Jumat, 18 Desember 2015

Softskill Ilmu Sosial Dasar 5 Opini Terorisme

Pengertian Terorisme
 
Istilah teroris oleh para ahli kontraterorisme dikatakan merujuk kepada para pelaku yang tidak tergabung dalam angkatan bersenjata yang dikenal atau tidak menuruti peraturan angkatan bersenjata tersebut. Aksi terorisme juga mengandung makna bahwa serang-serangan teroris yang dilakukan tidak berperikemanusiaan dan tidak memiliki justifikasi, dan oleh karena itu para pelakunya ("teroris") layak mendapatkan pembalasan yang kejam.
Akibat makna-makna negatif yang dikandung oleh perkataan "teroris" dan "terorisme", para teroris umumnya menyebut diri mereka sebagai separatis, pejuang pembebasan, pasukan perang salib, militan, mujahidin, dan lain-lain. Tetapi dalam pembenaran dimata terrorism : "Makna sebenarnya dari jihad, mujahidin adalah jauh dari tindakan terorisme yang menyerang penduduk sipil padahal tidak terlibat dalam perang". Padahal Terorisme sendiri sering tampak dengan mengatasnamakan agama.
Selain oleh pelaku individual, terorisme bisa dilakukan oleh negara atau dikenal dengan terorisme negara (state terorism). Misalnya seperti dikemukakan oleh Noam Chomsky yang menyebut Amerika Serikat ke dalam kategori itu. Persoalan standar ganda selalu mewarnai berbagai penyebutan yang awalnya bermula dari Barat.

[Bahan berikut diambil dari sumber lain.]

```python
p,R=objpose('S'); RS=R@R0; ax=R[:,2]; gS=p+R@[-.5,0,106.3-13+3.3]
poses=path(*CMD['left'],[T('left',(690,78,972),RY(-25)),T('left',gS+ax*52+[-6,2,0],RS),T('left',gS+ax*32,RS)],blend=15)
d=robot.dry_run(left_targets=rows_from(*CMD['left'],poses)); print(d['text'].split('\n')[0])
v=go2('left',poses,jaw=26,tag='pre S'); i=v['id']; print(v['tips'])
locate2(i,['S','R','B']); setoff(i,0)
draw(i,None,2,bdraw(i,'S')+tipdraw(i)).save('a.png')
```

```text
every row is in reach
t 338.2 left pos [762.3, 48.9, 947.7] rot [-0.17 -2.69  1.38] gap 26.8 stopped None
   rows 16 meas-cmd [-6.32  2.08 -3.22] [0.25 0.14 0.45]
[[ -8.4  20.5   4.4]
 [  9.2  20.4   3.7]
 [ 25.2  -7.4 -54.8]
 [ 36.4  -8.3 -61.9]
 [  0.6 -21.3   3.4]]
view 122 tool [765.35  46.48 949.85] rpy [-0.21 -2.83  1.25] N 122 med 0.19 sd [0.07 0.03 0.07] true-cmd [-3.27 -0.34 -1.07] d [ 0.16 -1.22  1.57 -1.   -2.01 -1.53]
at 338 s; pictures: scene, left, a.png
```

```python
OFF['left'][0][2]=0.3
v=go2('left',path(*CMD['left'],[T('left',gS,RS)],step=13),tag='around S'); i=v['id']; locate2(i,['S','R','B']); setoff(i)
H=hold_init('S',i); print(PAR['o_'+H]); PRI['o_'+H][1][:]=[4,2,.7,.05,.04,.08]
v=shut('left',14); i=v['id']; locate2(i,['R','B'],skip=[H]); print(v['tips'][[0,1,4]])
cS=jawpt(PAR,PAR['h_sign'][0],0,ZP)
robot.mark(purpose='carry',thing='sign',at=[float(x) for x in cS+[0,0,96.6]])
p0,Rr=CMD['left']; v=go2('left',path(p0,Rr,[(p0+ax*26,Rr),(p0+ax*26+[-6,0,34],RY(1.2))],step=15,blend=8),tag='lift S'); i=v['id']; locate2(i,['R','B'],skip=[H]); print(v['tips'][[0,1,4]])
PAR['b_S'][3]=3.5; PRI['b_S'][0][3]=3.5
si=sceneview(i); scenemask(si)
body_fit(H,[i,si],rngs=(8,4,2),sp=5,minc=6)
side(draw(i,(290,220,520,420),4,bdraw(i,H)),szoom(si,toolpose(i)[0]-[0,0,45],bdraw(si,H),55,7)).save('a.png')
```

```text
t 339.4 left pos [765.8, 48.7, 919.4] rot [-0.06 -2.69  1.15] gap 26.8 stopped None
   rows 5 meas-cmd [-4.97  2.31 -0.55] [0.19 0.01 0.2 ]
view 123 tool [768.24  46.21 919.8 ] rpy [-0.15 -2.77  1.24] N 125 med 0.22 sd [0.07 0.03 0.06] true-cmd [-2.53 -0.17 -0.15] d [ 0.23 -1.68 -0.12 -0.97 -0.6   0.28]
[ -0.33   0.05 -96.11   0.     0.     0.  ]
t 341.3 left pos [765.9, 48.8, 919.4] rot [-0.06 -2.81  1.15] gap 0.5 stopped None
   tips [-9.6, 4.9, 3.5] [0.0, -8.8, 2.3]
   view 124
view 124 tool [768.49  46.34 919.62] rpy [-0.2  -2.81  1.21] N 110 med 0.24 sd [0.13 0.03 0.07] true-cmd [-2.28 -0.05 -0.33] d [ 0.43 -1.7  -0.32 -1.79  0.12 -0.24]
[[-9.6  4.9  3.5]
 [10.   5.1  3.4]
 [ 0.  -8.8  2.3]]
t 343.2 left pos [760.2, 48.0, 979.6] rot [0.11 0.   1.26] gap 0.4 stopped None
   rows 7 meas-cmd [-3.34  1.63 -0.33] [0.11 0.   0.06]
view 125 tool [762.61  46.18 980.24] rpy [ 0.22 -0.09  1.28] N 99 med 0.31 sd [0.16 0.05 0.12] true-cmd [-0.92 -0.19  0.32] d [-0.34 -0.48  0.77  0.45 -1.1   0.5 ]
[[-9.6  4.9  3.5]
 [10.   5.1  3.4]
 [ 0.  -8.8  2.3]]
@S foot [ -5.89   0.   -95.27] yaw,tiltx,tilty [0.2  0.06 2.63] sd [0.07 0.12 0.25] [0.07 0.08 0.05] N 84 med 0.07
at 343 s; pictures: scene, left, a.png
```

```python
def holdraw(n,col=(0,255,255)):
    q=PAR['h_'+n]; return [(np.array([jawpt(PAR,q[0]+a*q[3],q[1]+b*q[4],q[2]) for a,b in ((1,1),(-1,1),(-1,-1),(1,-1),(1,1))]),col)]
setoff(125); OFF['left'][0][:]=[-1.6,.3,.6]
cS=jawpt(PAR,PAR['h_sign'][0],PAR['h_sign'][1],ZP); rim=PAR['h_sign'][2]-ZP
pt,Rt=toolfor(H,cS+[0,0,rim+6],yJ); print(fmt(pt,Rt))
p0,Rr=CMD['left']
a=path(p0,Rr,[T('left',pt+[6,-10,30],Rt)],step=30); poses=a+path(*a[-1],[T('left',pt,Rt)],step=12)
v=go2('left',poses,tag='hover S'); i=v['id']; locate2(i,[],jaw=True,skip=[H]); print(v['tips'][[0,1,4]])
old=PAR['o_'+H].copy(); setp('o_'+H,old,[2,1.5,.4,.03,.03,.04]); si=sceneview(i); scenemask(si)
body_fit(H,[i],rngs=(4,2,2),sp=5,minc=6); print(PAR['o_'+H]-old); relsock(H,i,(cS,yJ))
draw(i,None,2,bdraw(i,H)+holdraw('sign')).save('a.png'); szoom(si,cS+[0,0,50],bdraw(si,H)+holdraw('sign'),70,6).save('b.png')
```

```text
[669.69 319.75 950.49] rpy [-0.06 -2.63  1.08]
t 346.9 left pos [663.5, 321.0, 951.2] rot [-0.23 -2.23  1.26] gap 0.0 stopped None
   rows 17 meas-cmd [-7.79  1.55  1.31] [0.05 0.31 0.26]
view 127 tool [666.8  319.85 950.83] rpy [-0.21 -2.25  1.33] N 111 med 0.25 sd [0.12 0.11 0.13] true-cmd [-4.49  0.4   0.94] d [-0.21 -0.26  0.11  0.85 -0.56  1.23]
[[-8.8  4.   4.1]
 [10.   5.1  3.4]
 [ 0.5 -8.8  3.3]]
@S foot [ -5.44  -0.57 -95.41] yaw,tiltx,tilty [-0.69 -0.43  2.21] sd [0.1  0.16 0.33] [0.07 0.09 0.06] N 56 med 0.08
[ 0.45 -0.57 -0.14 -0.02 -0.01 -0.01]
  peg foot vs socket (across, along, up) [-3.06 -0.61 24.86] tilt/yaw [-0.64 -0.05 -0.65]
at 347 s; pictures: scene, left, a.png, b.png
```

Seperti ketika Amerika Serikat banyak menyebut teroris terhadap berbagai kelompok di dunia, di sisi lain liputan media menunjukkan fakta bahwa Amerika Serikat melakukan tindakan terorisme yang mengerikan hingga melanggar konvensi yang telah disepakati.


Opini tentang terorisme

kelompok teroris sejatinya tidak lepas dari regenerasi yang terus dilakukan dengan merekrut anggota-anggota baru yang disiapkan menjadi martir. Mereka merekrut anggota dengan berbagai cara. Mulai dari pertemuan-pertemuan tertutup hingga propaganda melalui dunia maya.
Di sanalah proses transformasi mengubah individu dari radikal menjadi teroris berjalan. Sedikitnya ada 5 tangga kondisi yang mentransformasi individu menjadi teroris.
Pertama, individu mencari solusi tentang apa yang dirasakan sebagai perlakuan tidak adil. Kedua, individu membangun kesiapan fisik untuk memindahkan solusi atas persoalan tersebut dengan penyerangan.
Ketiga, individu mengidentifikasi dengan mengadopsi nilai-nilai moral dari kelompoknya. Keempat, orang yang telah masuk ke dalam kelompok teroris sangat kecil kemungkinan bisa keluar dari kelompok tersebut.                                                                                                                                                                                     Setelah melalui empat tangga sebelumnya, maka di tangga kelima, individu secara psikologis menjadi termotivasi untuk melakukan kegiatan-kegiatan terorisme.